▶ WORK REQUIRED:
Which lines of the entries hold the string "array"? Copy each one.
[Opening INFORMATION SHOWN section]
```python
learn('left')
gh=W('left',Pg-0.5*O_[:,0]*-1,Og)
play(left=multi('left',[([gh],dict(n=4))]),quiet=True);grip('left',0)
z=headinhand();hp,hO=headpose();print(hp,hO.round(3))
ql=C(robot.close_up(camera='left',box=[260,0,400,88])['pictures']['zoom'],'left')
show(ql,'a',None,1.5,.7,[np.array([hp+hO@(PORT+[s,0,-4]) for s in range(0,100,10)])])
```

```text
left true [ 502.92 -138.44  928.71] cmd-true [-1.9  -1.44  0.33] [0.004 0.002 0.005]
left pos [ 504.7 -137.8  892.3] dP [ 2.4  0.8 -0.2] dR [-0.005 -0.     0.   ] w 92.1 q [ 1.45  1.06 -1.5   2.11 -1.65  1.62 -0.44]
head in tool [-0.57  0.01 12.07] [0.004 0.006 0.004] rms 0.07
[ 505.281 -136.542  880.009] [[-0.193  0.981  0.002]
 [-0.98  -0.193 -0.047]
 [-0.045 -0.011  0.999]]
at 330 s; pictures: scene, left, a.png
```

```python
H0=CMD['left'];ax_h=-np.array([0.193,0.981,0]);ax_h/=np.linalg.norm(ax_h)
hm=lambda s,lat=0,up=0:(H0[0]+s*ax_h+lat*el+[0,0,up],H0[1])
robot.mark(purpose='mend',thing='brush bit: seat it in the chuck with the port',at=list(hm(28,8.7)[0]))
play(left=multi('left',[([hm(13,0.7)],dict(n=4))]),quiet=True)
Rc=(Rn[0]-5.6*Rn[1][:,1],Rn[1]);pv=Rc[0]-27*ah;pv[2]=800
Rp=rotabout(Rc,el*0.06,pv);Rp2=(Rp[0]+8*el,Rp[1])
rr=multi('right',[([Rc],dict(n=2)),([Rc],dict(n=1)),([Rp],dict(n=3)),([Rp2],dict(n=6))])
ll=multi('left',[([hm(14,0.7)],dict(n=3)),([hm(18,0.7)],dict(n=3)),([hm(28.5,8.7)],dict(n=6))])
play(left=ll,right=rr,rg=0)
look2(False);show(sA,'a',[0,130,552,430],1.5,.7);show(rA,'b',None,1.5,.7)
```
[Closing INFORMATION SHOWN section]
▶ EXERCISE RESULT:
show(ql,'a',None,1.5,.7,[np.array([hp+hO@(PORT+[s,0,-4]) for s in range(0,100,10)])])
H0=CMD['left'];ax_h=-np.array([0.193,0.981,0]);ax_h/=np.linalg.norm(ax_h)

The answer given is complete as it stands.